Mira meninggalkan Lukman yang masih duduk. Lelaki itu memandangi wanita yang dinikahinya empat tahun lalu dalam perjodohan. Lukman teringat bagaimana cerita singkat itu berjalan hingga bisa menikahi wanita yang belum dikenalnya sama sekali, bahkan meninggalkan kekasih hatinya.

 

“Mas, kamu akan dijodohkan dengan Mira, anak Pak Sulaiman, teman bapak dari sekolah dulu,” kata bapak pada Lukman saat Lukman pertama kali mengutarakan permintaan untuk menikah dengan Mira. Lukman diam sambil menatap bapaknya dengan ekspresi protes.

 

“Dia wanita baik, salihah. Namanya Mira. Lulusan pesantren. Dulu kakek Ira, Pak Rasyid, yang telah membantu Bapak. Maksudnya, Pak Rasyid membantu kakek untuk membayar sekolah bapak dengan memberikan uang saku setiap bulan,” jelas bapak lebih lanjut.

 

“Tapi kenapa Lukman, Pak?” protes Lukman. “Lukman mencintai Tantri, Pak.”

 

“Kan anak laki-laki bapak hanya kamu. Jadi siapa lagi yang akan bapak jodohkan?” ujar bapak, menatap Lukman dengan lembut.

 

“Cinta akan datang karena terbiasa, dan bapak sudah mengenal Mira sejak kecil.
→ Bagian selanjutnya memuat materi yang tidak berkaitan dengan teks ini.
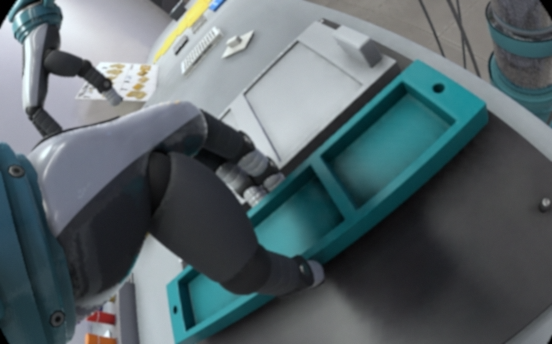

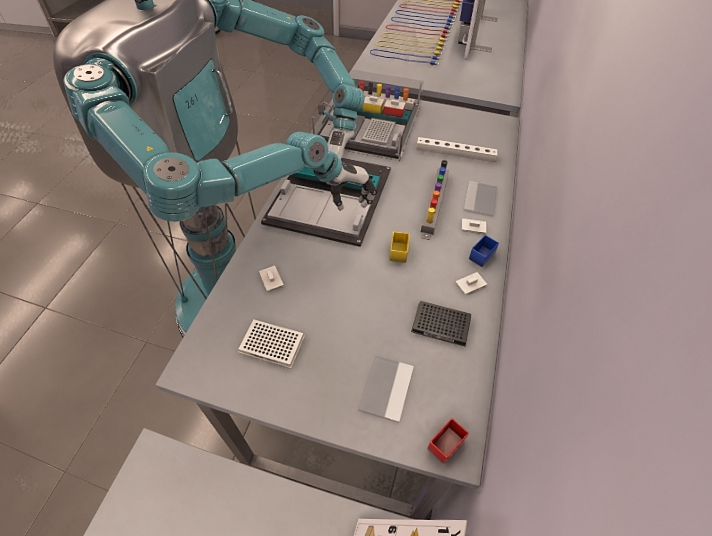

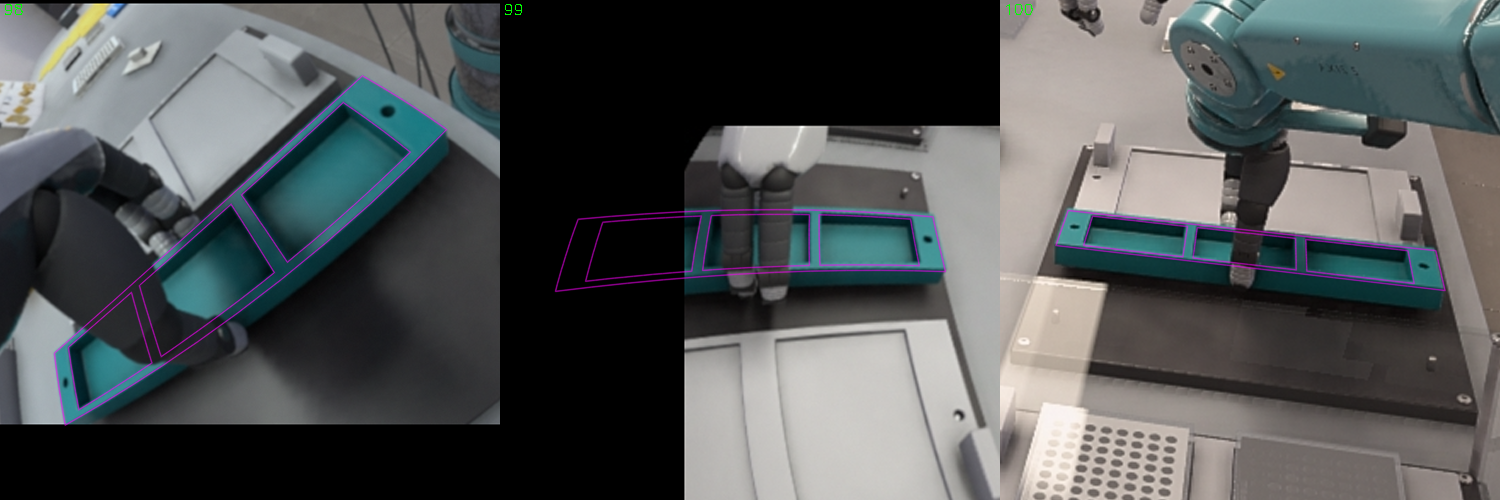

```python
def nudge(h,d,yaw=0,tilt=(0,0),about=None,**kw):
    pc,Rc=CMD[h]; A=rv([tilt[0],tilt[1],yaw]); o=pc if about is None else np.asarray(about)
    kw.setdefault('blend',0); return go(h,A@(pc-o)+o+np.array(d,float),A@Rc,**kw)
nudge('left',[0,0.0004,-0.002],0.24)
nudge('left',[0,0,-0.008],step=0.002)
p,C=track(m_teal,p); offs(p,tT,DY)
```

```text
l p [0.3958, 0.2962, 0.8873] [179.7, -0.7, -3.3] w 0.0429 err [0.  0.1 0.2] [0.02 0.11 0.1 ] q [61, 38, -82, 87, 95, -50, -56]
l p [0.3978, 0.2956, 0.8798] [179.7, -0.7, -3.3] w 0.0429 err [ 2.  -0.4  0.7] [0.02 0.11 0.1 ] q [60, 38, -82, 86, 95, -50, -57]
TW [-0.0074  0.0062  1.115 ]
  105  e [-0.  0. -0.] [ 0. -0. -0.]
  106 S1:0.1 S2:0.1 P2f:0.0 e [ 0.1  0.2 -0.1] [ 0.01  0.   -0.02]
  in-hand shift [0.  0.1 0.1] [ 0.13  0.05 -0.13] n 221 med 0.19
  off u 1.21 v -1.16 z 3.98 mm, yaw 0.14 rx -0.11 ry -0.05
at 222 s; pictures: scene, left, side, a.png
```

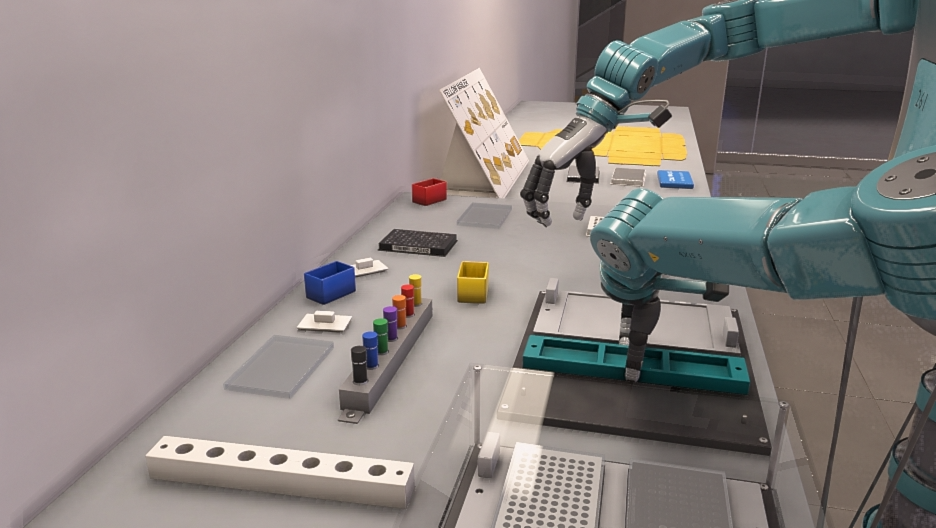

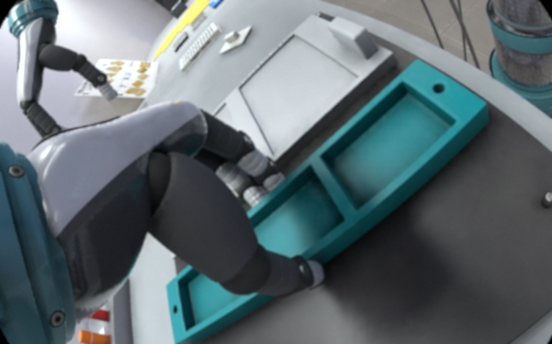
Usianya tidak terlalu jauh denganmu, dan bapak yakin dia bisa jadi istri salihah untukmu,” kata bapak sambil menepuk bahu Lukman, lalu melangkah meninggalkan pria yang terdiam dan ingin protes itu.

 

Selang lima bulan kemudian, Lukman mengucap ijab kabul meskipun baru bertemu sekali dengan Mira. Lamunan Lukman buyar ketika Mira datang dengan makanan yang dibawanya. Dia telah menyiapkan sepiring nasi beserta telur balado dan kerupuk, lalu menyerahkannya pada suaminya, “Nih, makan dulu, Mas. Nanti kalau sudah selesai, tolong antar aku ke pasar, ya. Mau beli keperluan dagang besok.”

 

“Kamu kenapa, Mas?” kata Mira yang menatap suaminya sedang melamun. 

 

“Ah, engga apa-apa. Eh, terima kasih ya, Sayang,” jawab Lukman sambil menerima piring dan gelas yang dibawa Mira. Lukman segera menyantap masakan istrinya.

 

Seorang anak perempuan berkuncir dua melangkah mendekati Lukman dan Mira. Dengan gaya manjanya anak itu merajuk, “Ibu, Bela mau susu dong kayak Lili,” ujar Bela menghampiri Mira yang sedang menemani Lukman makan.

 

“Siap, Bu bos ... Nanti setelah Ayah makan, kita beli ya,” jawab Mira sambil mencium putri sulungnya yang telah duduk di pangkuannya.

 

Lukman hanya mampu menelan air liurnya dengan air mata menggantung di sisi pelipisnya. Betapa tidak, Bela selalu meminta susu setiap kali Lukman pulang ke rumah. Mira yang melihat suaminya bersedih segera meredakan suasana.

 

“Habiskan makannya, Mas. Tenang saja. Alhamdulillah tadi Bu Kardi pesan nasi uduk 100 bungkus lengkap dengan lauknya untuk dibagikan pada Jumat berkah, dan dia sudah memberi uang di muka,” jelas Mira pada suaminya.

 

“Dan tadi Bu Sari juga sudah melunasi uang pesannya kemarin,” lanjut Mira memberi senyuman pada Lukman.

 

Lukman serta istri dan anaknya telah siap untuk pergi ke pasar sore ini. Selagi motor hendak berjalan, tiba-tiba Bu Susi memanggil, “Lukman, Lukman, Lukman! Berhenti dulu.”

 

Wanita itu sedikit berlari kecil mendatangi Lukman yang sudah duduk di atas motor bersama Mira dan Bela.

 

“Ada apa, Bu?” jawab Mira yang turun dari motor dan berhadapan dengan Bu Susi.

 

“Ga usah basa-basi, saya minta uang kontrakan,” kata Bu Susi dengan nada pelan, tetapi tegas. “Saya ga terima janji, mana uangnya!”

 

Bu Susi mengadahkan tangan meminta sesuatu pada Lukman dan istrinya. Mira segera membuka dompetnya dan memberikan sejumlah uang, “Maaf Bu, rencananya nanti malam setelah magrib, saya mau ke rumah ibu kasih uang ini.”

 

Tanpa berkata apa pun, Bu Susi langsung mengambil uang tersebut, menghitung, dan segera membalikkan badan meninggalkan Mira dan Lukman yang terbengong melihat kelakuannya.

 

Lukman memecah kesunyian. “Gimana Bu, kita jadi jalan?” tanya Lukman yang sadar melihat istrinya diam dengan bendungan air mata di sudut matanya.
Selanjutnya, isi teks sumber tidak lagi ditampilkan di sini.